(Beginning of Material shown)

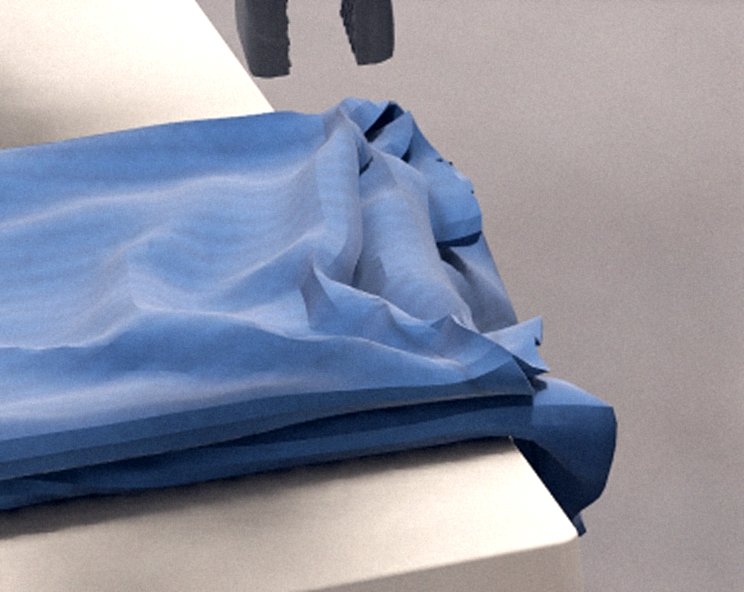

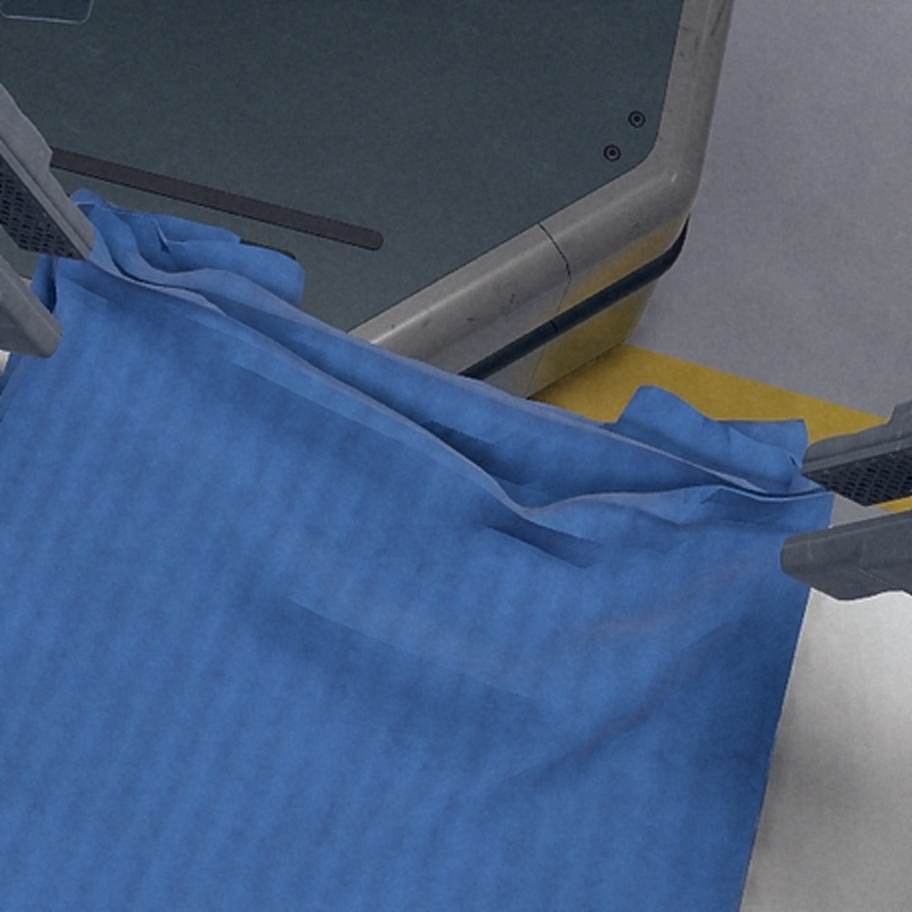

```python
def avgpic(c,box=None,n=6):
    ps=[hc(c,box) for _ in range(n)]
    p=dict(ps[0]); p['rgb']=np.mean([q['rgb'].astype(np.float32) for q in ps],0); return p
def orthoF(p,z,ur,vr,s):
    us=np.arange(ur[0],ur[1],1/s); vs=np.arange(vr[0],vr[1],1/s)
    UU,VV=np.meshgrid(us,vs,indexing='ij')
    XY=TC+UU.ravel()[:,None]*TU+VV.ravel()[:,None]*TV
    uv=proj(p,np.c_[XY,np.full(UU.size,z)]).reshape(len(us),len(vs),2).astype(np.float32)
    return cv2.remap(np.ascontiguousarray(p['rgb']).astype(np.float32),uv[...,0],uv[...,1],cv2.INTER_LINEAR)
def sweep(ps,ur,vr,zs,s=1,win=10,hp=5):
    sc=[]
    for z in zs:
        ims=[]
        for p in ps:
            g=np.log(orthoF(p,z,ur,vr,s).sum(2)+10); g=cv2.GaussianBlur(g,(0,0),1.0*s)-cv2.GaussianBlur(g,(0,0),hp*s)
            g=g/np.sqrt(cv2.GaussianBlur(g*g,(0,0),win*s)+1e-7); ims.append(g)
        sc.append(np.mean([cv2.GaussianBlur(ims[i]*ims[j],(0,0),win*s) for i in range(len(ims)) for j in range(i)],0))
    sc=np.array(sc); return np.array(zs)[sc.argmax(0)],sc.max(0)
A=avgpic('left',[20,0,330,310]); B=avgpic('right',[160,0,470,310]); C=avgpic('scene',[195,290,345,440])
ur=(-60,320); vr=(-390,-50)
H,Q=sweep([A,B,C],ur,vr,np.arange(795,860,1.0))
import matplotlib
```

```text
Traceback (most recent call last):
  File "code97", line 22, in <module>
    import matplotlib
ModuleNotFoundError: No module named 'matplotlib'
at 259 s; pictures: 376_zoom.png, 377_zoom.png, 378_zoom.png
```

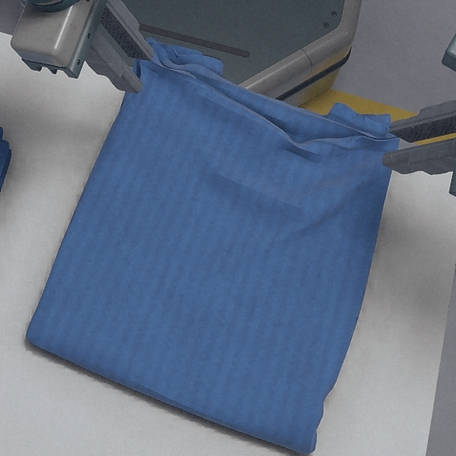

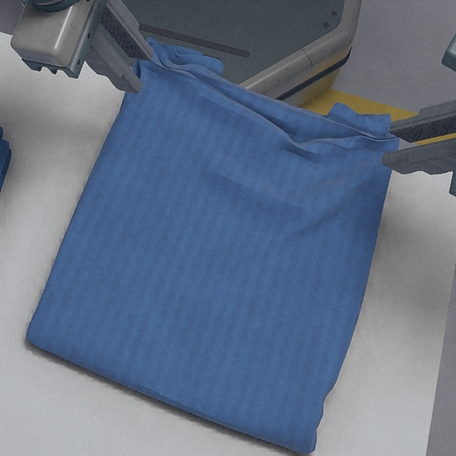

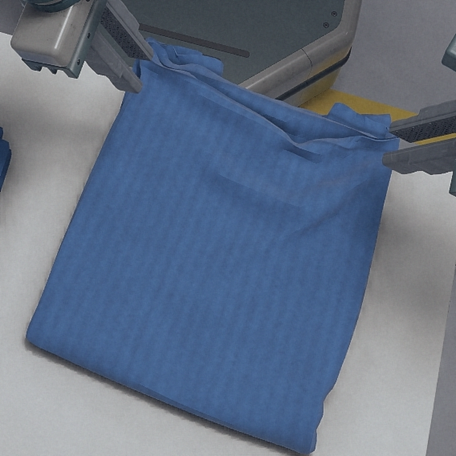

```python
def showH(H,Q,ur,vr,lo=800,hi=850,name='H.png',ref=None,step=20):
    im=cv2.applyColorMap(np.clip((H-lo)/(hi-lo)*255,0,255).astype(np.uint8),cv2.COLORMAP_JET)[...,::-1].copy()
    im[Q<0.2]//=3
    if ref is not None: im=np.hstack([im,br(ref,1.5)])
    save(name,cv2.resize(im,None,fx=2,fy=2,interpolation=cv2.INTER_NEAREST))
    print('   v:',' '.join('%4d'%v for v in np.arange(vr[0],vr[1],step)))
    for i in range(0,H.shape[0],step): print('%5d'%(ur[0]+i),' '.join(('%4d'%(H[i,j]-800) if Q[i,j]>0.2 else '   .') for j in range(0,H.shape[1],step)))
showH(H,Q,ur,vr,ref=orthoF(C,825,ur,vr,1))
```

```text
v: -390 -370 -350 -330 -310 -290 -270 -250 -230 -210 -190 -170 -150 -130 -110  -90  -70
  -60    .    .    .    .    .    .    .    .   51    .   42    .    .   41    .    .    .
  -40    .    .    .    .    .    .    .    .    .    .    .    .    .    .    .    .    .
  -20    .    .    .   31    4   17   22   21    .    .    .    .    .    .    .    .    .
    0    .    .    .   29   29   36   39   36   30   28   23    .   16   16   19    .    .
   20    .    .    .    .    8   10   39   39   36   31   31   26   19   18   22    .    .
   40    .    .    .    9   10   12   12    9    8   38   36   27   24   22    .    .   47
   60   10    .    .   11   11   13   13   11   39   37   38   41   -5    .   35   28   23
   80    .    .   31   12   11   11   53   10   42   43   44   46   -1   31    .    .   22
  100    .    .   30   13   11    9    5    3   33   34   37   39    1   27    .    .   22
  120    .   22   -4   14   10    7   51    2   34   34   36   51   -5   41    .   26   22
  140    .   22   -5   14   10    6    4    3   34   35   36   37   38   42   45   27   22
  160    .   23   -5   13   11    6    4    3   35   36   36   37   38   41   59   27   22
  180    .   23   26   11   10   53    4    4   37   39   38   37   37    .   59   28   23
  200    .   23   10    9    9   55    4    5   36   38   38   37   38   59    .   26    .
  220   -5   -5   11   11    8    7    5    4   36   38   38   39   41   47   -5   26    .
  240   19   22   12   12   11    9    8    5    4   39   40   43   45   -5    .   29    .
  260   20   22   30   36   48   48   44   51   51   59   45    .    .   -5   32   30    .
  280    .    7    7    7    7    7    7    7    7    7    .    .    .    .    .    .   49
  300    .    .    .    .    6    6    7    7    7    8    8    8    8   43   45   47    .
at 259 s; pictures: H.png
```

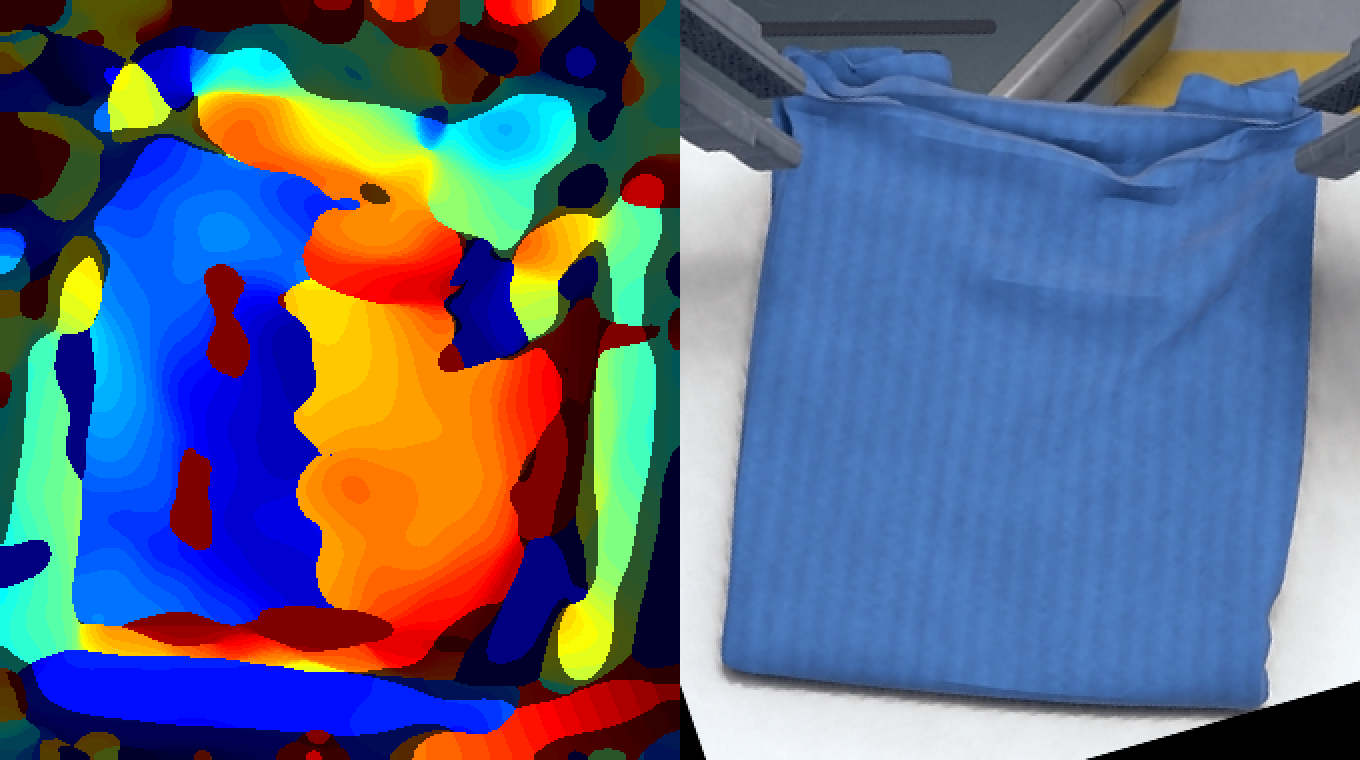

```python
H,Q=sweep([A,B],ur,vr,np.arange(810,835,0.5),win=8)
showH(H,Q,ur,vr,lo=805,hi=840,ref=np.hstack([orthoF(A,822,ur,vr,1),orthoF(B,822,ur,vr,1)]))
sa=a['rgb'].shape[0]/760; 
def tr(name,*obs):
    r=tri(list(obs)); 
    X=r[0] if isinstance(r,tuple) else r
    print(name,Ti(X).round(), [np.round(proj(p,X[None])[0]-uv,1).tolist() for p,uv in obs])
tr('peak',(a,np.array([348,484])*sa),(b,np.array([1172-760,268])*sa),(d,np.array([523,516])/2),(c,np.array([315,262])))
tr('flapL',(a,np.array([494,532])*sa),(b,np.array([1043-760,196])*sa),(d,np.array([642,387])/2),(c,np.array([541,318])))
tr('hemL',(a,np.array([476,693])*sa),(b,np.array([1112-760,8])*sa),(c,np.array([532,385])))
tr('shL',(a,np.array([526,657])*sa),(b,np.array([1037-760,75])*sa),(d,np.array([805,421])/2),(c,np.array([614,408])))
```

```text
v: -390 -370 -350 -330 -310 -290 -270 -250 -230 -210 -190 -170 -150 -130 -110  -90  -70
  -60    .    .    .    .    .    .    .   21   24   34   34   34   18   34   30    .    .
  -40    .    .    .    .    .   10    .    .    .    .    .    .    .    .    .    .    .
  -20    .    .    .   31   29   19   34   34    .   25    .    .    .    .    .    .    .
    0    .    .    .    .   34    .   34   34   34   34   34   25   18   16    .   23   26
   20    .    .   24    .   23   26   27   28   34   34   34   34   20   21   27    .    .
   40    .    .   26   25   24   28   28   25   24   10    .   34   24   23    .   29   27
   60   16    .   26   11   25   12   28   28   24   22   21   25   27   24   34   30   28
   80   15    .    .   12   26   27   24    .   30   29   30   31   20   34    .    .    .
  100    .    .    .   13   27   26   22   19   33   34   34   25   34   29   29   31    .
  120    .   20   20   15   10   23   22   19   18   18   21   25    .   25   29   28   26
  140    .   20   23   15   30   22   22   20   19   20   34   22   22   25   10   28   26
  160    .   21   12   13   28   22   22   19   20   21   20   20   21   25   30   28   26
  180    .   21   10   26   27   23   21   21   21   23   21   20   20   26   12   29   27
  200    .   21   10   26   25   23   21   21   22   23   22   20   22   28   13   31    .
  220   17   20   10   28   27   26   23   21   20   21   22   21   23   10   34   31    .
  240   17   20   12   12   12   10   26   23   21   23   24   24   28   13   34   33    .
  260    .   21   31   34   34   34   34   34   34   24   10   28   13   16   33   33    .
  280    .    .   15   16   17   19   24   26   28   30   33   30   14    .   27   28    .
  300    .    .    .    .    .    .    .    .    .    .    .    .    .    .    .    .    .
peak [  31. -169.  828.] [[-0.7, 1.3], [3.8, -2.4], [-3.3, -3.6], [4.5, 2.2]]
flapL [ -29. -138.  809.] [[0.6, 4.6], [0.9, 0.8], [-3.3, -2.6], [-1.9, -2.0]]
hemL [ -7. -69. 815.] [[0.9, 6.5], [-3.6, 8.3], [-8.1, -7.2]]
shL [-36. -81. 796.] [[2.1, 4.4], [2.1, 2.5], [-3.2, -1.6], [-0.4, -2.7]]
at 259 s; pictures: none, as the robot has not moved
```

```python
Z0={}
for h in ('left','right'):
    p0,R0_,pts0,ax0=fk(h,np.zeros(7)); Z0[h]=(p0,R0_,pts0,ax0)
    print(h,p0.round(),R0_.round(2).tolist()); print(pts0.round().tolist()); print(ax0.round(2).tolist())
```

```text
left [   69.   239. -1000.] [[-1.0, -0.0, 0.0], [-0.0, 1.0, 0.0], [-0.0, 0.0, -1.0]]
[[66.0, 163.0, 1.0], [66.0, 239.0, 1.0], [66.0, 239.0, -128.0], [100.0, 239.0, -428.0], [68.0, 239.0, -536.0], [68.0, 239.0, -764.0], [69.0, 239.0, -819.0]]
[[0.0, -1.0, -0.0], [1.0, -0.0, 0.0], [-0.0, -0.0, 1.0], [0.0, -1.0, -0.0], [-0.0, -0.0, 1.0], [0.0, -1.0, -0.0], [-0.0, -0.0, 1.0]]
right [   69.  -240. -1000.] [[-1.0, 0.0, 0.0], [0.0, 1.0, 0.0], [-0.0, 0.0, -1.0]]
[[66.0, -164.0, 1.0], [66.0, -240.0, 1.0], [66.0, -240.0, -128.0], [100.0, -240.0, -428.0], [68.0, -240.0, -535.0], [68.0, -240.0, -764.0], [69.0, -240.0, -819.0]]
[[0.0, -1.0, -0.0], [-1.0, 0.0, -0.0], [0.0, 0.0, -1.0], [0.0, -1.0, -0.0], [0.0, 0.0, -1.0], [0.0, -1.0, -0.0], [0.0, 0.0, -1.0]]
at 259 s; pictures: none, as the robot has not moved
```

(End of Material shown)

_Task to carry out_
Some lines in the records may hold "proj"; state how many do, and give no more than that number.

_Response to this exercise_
2